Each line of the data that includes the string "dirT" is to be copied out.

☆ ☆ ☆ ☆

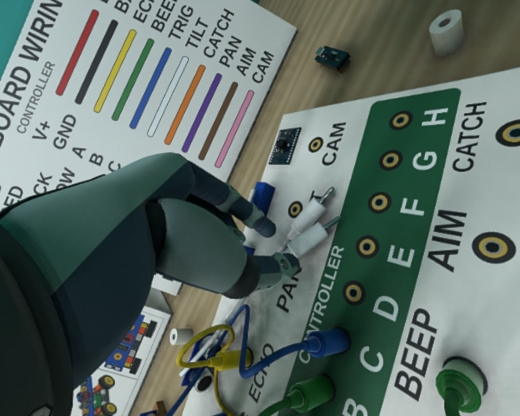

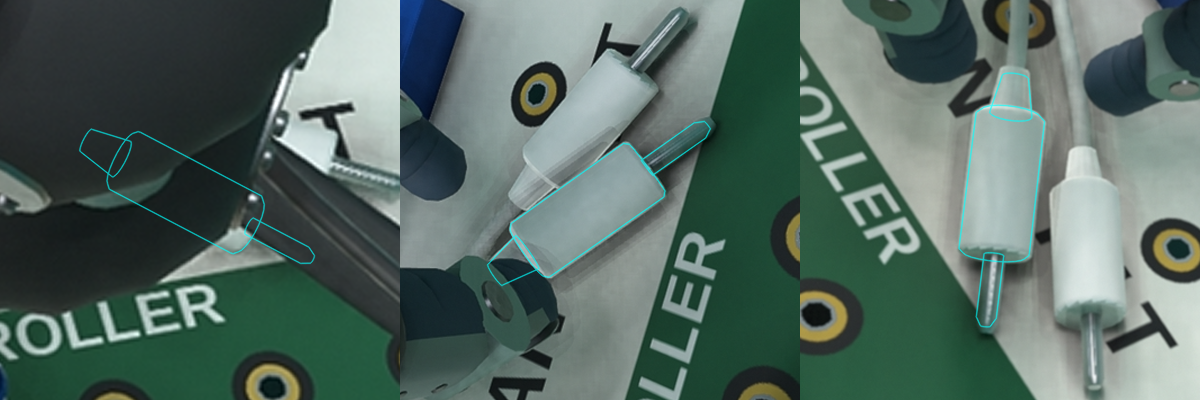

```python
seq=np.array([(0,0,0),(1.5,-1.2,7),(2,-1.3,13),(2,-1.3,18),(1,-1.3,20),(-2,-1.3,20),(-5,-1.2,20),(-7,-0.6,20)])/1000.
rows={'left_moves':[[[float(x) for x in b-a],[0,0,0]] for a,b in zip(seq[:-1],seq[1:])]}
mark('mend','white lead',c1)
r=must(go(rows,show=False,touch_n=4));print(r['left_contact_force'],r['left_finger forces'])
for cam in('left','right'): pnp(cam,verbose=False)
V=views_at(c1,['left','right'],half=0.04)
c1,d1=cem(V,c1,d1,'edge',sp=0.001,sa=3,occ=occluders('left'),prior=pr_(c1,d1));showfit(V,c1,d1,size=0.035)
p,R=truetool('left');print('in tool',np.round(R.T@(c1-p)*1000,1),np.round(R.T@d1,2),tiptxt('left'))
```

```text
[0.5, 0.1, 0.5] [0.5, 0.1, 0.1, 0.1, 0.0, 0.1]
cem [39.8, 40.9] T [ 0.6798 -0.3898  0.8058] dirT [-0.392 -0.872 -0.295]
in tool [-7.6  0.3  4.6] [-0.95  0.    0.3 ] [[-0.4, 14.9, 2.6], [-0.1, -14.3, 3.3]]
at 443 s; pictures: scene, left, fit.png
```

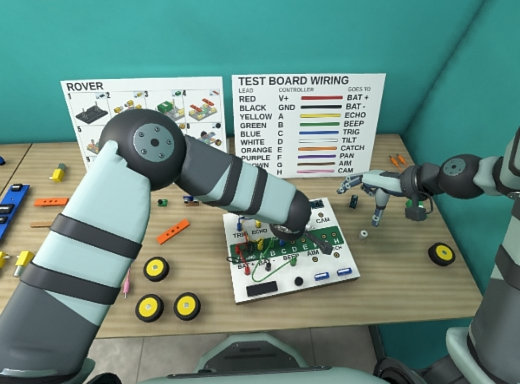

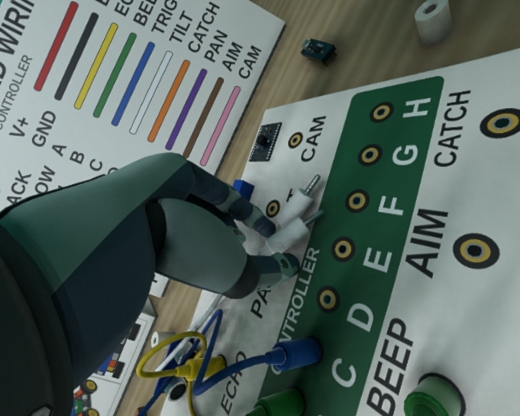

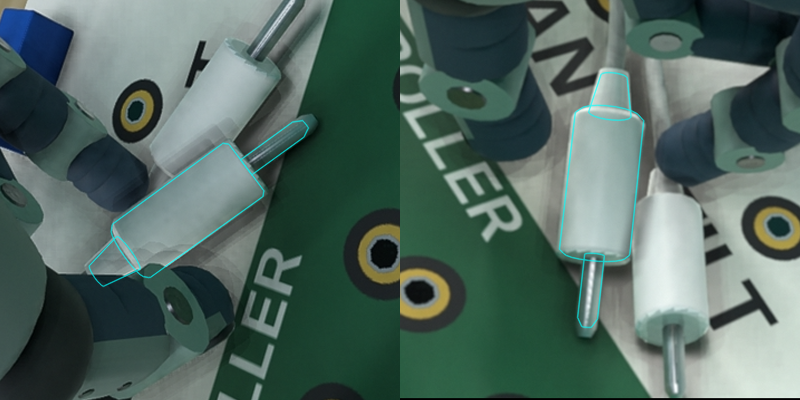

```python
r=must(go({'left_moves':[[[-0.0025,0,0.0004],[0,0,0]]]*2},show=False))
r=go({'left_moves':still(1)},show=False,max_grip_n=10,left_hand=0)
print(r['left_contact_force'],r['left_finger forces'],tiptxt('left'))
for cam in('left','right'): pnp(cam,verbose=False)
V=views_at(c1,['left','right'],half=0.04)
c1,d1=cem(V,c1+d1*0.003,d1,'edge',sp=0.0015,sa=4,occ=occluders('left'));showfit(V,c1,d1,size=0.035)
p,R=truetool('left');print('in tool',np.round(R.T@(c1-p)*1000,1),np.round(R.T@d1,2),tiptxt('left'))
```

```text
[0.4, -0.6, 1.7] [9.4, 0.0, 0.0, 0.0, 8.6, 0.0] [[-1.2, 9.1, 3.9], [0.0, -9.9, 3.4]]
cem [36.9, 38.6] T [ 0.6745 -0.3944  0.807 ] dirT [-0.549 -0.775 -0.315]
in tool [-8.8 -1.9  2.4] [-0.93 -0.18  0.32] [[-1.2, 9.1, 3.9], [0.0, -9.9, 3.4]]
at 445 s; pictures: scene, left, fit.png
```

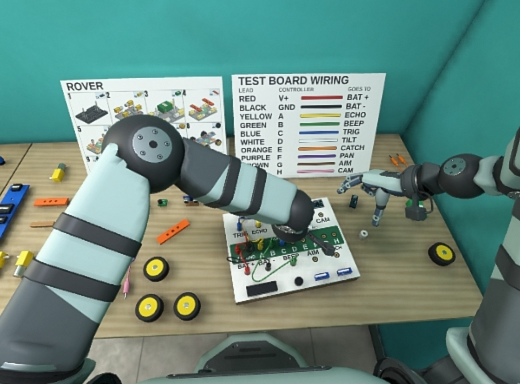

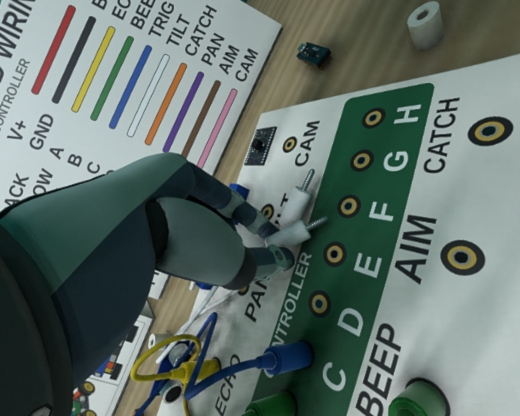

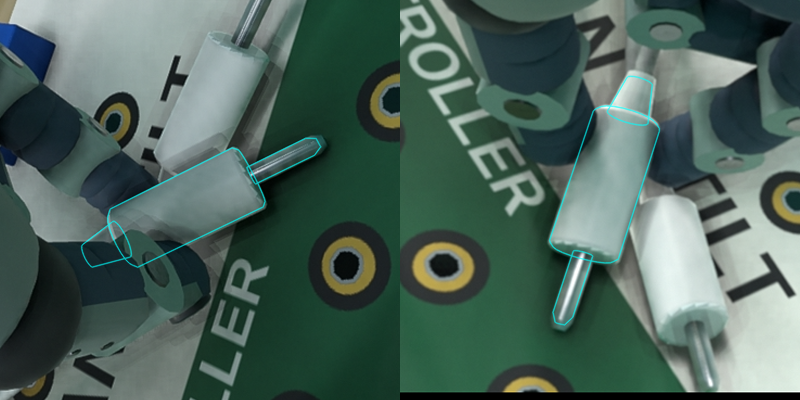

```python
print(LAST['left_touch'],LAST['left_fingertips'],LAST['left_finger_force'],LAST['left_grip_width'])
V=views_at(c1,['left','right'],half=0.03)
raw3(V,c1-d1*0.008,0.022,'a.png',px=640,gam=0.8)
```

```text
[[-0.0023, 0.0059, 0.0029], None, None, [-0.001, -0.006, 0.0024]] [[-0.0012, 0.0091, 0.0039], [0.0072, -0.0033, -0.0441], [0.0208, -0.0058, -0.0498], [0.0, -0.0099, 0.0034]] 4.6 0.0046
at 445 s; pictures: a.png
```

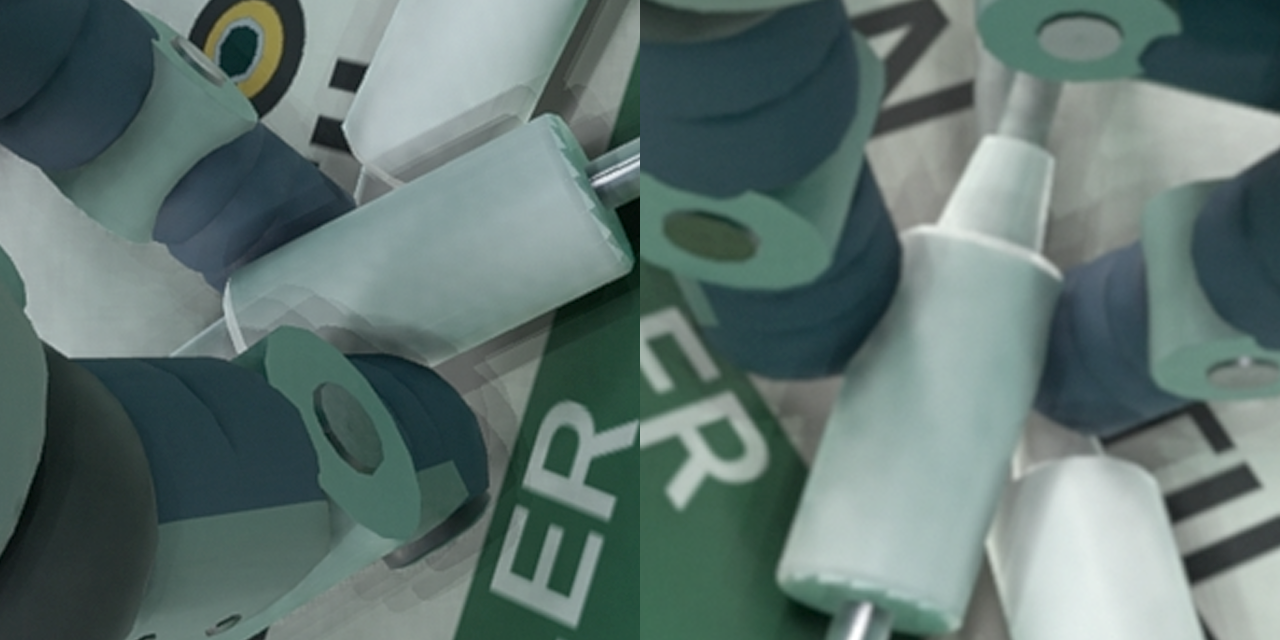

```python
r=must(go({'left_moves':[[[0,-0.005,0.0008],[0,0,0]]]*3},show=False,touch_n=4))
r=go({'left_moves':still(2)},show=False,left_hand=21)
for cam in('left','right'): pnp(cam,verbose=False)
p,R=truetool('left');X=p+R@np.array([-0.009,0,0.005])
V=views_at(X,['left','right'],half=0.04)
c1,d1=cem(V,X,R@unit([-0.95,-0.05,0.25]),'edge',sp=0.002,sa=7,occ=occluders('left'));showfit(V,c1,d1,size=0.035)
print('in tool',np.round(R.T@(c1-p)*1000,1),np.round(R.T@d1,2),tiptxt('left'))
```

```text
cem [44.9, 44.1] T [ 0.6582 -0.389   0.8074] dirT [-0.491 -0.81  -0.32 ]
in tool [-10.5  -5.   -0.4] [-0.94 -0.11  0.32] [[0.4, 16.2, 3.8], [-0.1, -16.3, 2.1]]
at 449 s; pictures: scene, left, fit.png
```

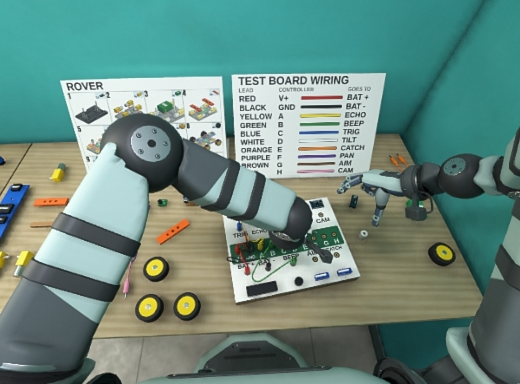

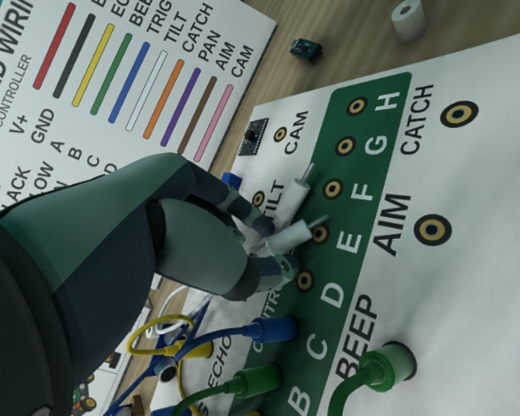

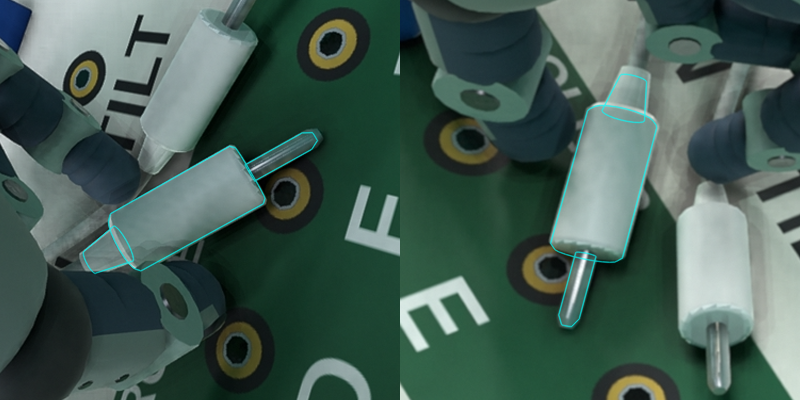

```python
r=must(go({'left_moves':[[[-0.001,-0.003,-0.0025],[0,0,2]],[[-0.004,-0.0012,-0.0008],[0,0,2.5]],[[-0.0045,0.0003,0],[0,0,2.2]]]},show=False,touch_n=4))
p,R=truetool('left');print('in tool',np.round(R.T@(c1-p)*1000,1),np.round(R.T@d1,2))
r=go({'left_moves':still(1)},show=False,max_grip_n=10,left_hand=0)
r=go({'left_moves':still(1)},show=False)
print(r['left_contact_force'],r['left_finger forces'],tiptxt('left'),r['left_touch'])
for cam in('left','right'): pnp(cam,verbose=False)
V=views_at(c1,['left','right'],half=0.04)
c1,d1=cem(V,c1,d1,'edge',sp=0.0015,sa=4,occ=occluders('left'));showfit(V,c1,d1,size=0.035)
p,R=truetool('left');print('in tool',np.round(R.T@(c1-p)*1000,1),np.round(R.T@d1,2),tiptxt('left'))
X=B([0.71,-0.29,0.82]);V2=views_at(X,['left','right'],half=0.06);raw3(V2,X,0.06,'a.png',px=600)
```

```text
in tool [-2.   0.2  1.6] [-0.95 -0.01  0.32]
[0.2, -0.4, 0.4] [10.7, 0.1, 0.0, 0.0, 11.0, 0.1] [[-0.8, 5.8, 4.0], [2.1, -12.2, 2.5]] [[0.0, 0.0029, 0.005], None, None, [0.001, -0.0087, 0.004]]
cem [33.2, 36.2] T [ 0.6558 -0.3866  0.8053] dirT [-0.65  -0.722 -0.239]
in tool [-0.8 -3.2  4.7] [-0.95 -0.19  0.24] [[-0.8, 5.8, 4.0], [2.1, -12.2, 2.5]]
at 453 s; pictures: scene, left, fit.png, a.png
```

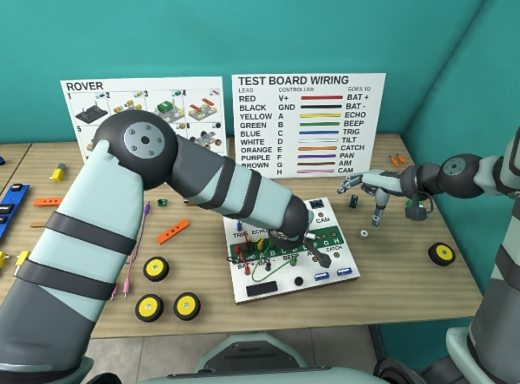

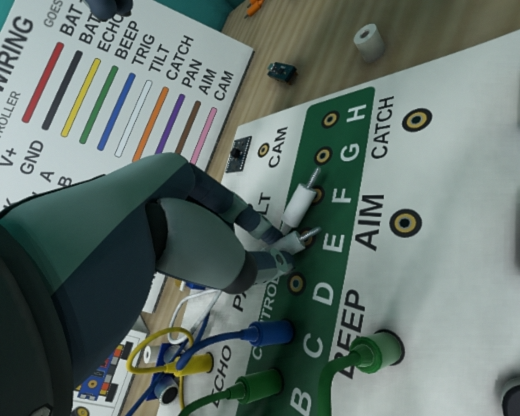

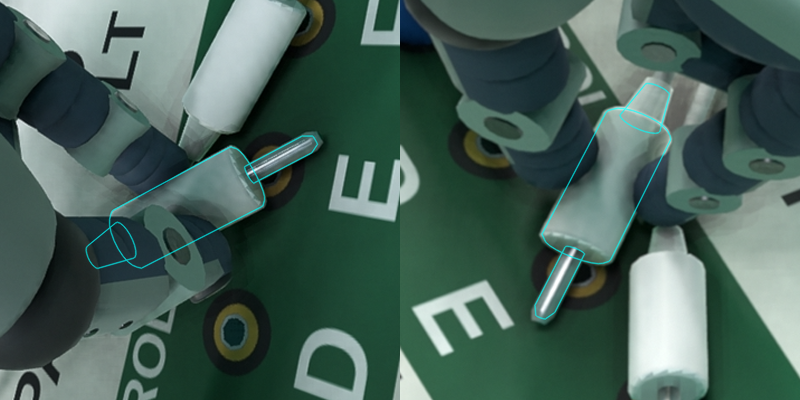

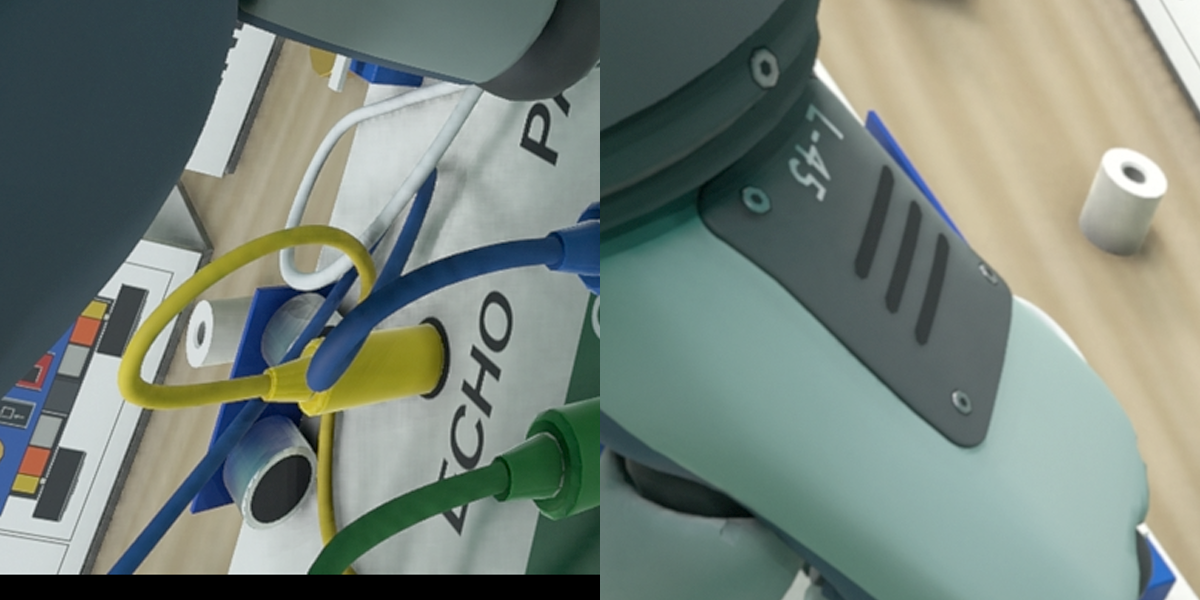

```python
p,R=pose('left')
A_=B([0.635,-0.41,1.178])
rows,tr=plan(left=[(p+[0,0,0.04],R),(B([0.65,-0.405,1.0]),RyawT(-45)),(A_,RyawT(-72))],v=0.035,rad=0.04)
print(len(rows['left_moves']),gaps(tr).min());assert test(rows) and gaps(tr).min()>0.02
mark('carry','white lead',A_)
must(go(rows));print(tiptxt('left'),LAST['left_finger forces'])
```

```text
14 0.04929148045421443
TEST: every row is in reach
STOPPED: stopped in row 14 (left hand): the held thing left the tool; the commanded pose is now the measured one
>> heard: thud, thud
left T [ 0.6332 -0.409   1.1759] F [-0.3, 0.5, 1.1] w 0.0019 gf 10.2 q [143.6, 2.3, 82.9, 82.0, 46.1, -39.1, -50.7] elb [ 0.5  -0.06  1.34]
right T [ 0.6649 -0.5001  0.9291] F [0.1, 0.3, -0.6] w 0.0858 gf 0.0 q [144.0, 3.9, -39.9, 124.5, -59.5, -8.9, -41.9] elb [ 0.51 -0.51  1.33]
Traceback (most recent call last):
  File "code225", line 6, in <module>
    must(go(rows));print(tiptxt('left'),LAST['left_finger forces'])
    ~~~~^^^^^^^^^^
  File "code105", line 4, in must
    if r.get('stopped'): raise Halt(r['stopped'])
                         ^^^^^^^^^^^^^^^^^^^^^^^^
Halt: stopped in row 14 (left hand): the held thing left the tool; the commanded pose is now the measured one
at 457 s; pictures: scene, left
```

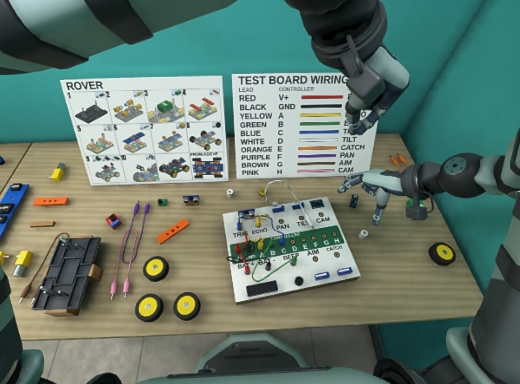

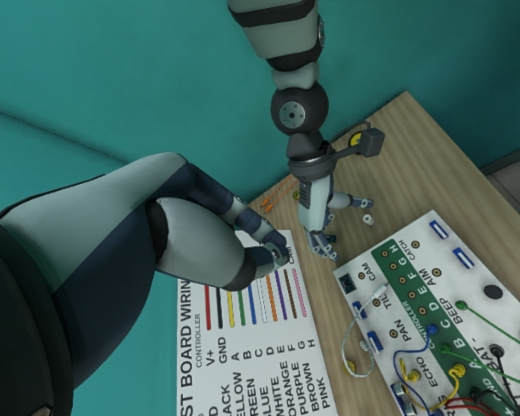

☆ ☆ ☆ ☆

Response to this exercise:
cem [39.8, 40.9] T [ 0.6798 -0.3898  0.8058] dirT [-0.392 -0.872 -0.295]
cem [36.9, 38.6] T [ 0.6745 -0.3944  0.807 ] dirT [-0.549 -0.775 -0.315]
cem [44.9, 44.1] T [ 0.6582 -0.389   0.8074] dirT [-0.491 -0.81  -0.32 ]
cem [33.2, 36.2] T [ 0.6558 -0.3866  0.8053] dirT [-0.65  -0.722 -0.239]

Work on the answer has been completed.